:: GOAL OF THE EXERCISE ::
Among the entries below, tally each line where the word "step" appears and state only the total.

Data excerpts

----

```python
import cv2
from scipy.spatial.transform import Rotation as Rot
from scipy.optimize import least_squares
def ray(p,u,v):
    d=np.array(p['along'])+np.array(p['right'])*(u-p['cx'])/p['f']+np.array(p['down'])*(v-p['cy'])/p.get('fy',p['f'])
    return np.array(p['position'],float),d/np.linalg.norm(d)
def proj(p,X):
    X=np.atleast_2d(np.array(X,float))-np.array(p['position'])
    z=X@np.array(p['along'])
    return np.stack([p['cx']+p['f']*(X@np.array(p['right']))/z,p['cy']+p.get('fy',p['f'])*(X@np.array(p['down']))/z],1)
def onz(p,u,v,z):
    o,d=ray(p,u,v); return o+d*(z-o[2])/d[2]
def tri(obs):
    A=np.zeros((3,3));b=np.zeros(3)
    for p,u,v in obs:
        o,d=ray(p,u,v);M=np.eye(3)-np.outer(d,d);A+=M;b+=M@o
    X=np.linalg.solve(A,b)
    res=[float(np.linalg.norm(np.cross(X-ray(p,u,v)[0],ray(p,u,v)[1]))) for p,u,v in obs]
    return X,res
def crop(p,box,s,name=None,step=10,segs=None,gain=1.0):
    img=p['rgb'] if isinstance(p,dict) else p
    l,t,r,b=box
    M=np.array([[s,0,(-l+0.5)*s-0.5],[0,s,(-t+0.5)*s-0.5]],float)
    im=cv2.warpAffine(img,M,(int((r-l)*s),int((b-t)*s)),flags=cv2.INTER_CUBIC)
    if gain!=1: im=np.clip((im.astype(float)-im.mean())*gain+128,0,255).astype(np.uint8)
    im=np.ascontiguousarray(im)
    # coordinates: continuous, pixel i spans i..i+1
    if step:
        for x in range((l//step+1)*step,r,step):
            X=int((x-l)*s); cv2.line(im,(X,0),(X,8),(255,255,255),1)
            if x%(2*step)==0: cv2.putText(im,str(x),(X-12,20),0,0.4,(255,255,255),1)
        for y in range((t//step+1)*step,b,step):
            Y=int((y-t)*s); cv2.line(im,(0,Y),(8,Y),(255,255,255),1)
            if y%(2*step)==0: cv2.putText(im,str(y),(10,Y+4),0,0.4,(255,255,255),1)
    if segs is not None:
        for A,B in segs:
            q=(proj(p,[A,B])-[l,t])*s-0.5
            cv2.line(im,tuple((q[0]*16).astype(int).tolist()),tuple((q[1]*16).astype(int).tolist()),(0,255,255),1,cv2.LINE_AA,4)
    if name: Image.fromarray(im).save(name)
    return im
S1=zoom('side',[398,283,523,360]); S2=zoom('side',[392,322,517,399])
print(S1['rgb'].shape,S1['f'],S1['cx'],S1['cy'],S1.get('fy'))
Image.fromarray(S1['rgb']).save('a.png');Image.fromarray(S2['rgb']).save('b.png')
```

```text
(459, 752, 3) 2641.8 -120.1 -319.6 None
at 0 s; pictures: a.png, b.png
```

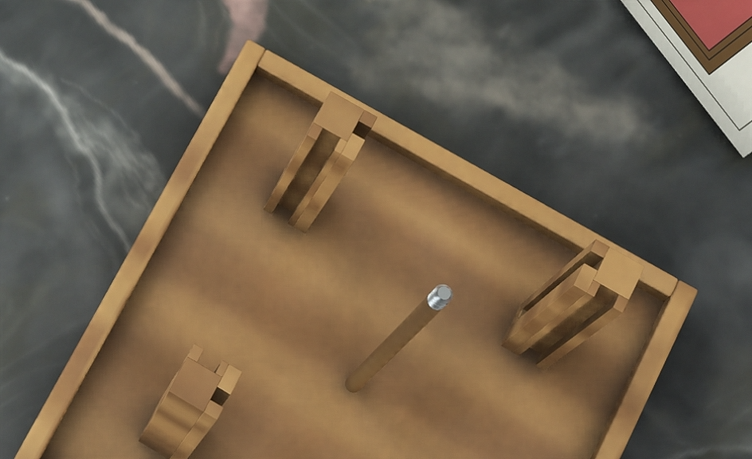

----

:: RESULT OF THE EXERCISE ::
6